As far as essay structure goes, a 4 or 5 paragraph essay depending on how many points you will want to argue is a good start. You will need an intro, two or three body paragraphs and a conclusion, very similar to the basic 5-paragraph essay format you’ve used in school before. The intro hooks the reader into the topic by initially talking about it in broad terms and then siphoning it down to the thesis. The thesis lets the reader know which side of the debate you are taking and why, so this is where you take charge of your argument with confidence. Each body paragraph discusses one of the points you are going to argue, which you will introduce in the first topic sentence and close out at the end of the paragraph. The conclusion wraps up the whole thing by paraphrasing the thesis first, then summarizing the topic sentences from the body paragraphs, and finally, closing out with a somewhat philosophical statement that gets the reader to continue thinking about your side of the debate. This essay is going to end up being 300 to 600 words, so if you pick solid examples and make sure you are very clear in your explanations of things, it won’t hard to reach.

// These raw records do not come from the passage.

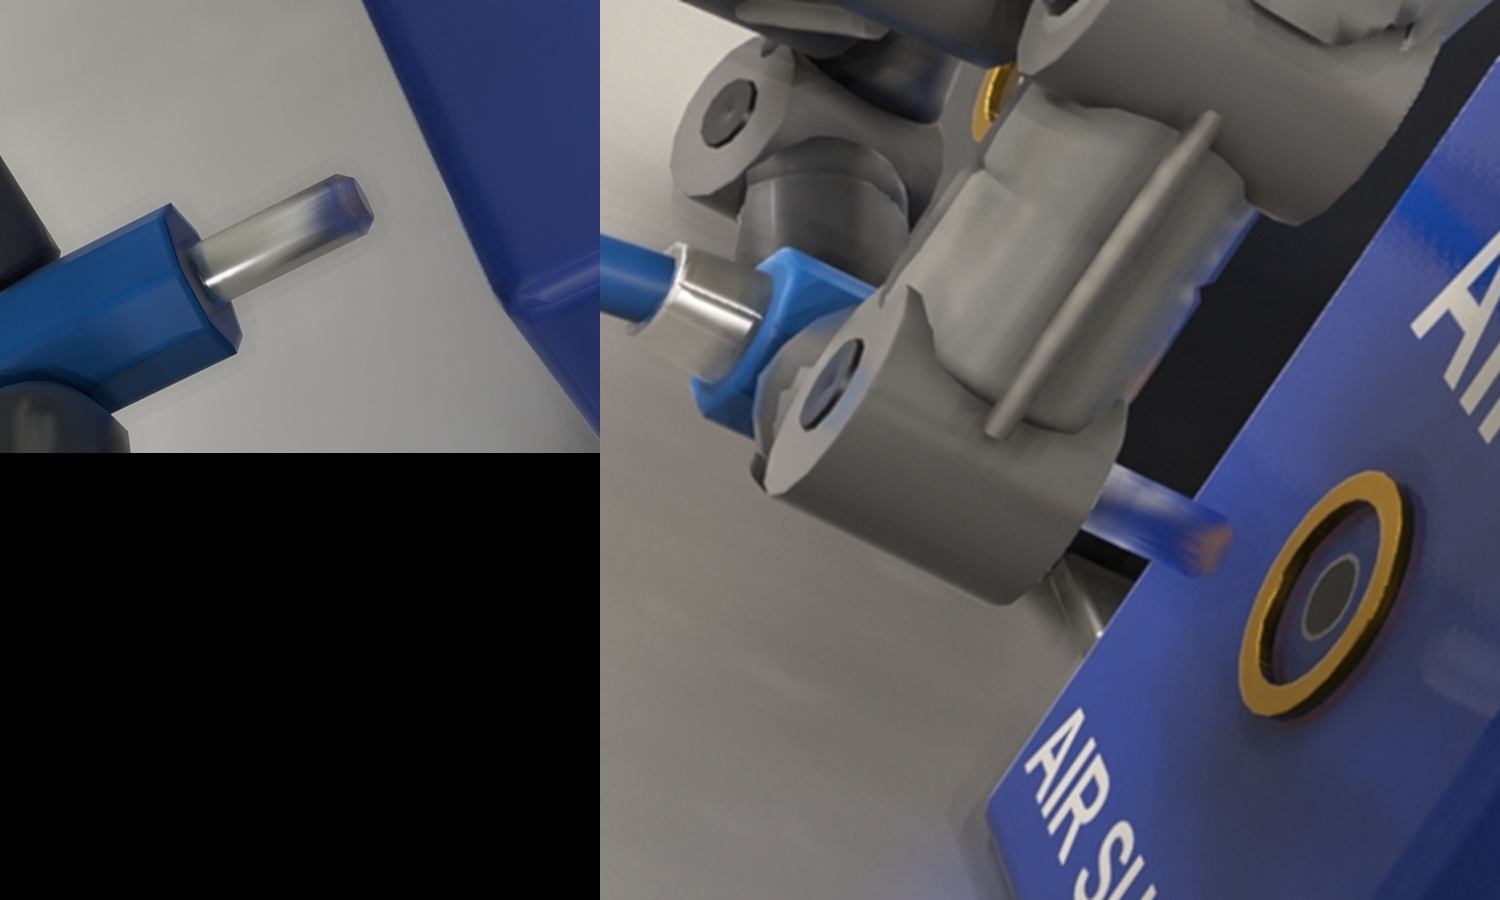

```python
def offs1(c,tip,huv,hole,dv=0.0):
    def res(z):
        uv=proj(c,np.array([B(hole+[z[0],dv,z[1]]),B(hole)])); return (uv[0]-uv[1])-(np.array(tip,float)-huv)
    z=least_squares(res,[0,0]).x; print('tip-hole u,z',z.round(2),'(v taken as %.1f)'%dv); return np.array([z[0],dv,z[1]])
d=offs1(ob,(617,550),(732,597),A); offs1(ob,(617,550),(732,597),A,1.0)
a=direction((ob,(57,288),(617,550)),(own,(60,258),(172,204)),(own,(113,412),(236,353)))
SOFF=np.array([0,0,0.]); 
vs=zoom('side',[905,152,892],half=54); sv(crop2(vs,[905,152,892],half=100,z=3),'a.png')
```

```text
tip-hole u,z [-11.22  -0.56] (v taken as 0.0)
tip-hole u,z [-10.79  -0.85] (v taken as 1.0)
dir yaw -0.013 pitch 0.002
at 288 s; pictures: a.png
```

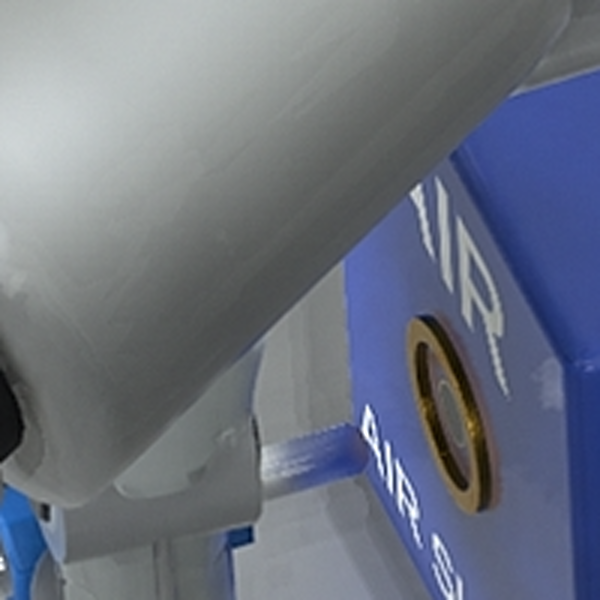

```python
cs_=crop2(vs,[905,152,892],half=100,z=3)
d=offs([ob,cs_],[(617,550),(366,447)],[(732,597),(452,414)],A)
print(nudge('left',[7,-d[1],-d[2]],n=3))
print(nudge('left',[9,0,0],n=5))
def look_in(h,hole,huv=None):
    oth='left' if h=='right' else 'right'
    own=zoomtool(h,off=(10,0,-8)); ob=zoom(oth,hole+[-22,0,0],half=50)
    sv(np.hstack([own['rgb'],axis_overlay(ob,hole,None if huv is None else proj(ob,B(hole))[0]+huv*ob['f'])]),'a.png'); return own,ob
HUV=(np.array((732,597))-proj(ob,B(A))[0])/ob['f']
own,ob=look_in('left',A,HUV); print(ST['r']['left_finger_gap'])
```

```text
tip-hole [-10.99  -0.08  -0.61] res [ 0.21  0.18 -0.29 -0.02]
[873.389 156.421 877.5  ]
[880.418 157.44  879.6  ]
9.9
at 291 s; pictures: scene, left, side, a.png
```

The body paragraphs are the meat of the essay around which your intro and conclusion will be formed; however, feel free to start with which ever paragraph is easiest. In order to pass this exam with a 5 or 6, you will need at least two, strong examples that back up your side of the debate. Fortunately, the examples can come from a variety of sources like fiction or non-fiction books, your personal life, a celebrity or public figure, or even a play or a movie that aren’t necessarily well-known. You can even make up something if you have to, as long as it is analogous to your side of the debate (I only recommend this as a last resort in case you brain fart or something). The first sentence will tell the reader which point you are going to make, the sentences in the middle will tell the story or explain the example you picked, and the last sentence will wrap up the paragraph with a conclusive, argument benefitting statement about the entire example. If you have solid examples, then you won’t need to make any circular arguments. In fact, never make a circular argument, EVER. That’s when you say something like, “The bird is well-know because it is talked about a lot and that’s why it is well-known.” Do not do this.

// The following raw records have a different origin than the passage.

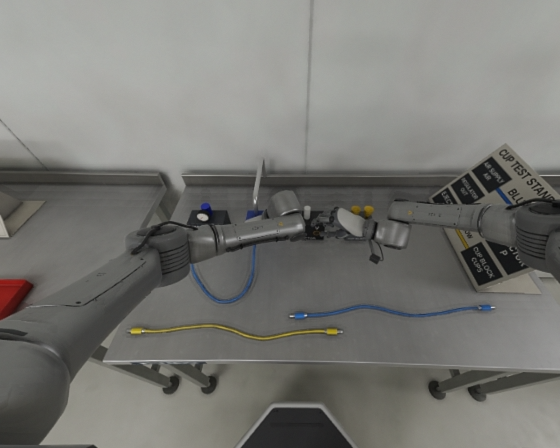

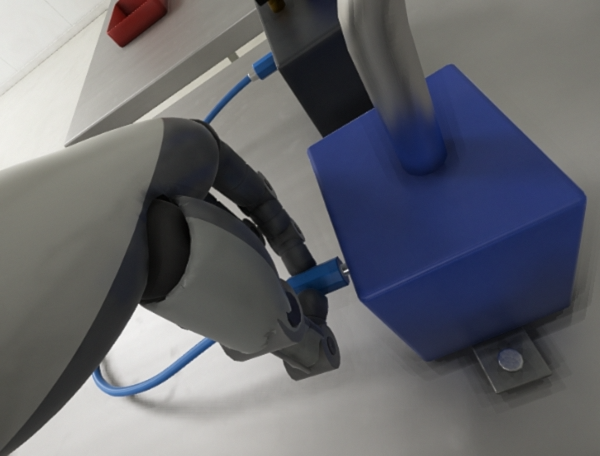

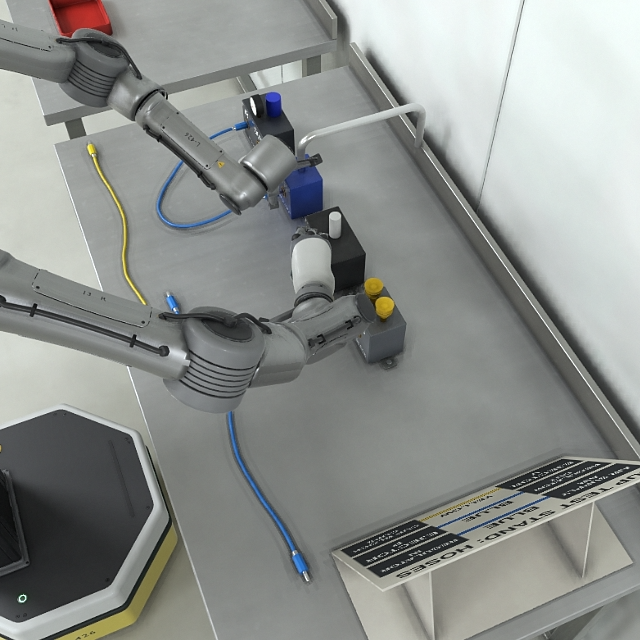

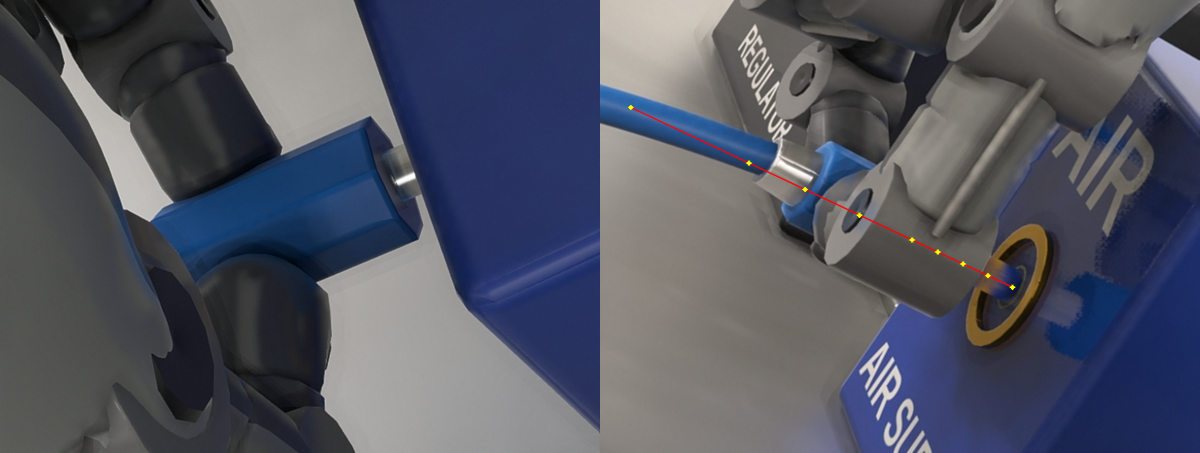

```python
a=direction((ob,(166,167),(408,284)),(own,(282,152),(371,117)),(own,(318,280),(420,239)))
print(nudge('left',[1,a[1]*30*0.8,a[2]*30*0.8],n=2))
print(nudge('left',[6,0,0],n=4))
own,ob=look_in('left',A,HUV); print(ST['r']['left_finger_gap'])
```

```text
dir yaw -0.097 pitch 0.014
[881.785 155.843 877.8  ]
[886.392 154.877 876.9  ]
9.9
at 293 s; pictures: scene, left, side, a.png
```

My final tips are to make sure that your grammar, sentence structure, spelling are at least decent and don’t take away from the argument you are trying to make; a few errors are not going to tank your score and you won’t have a dictionary or other resource available to you, so if you encounter something you are not sure about, it’s best for your stress level to let it be as you have typed it and move on to the next item. Also, use all of the scratch paper you need. Once you decide on a side of the debate to argue, just start. The cool thing about the TSI is that you CAN retest if you need to within a short time frame, and although that is not the goal and you would have to pay for it again, you don’t need to be extra stressed with worrying that it will be your only shot. The last things to do are to rescan your essay for clarity and redundancy and other small errors you may have missed initially. See if you can change some of your wording to make it sound “better” or use “bigger words,” but it doesn’t have to sound like a scholar wrote it. If you get a chance, practice with an essay topic beforehand so you can start putting these strategies into place. Best of luck!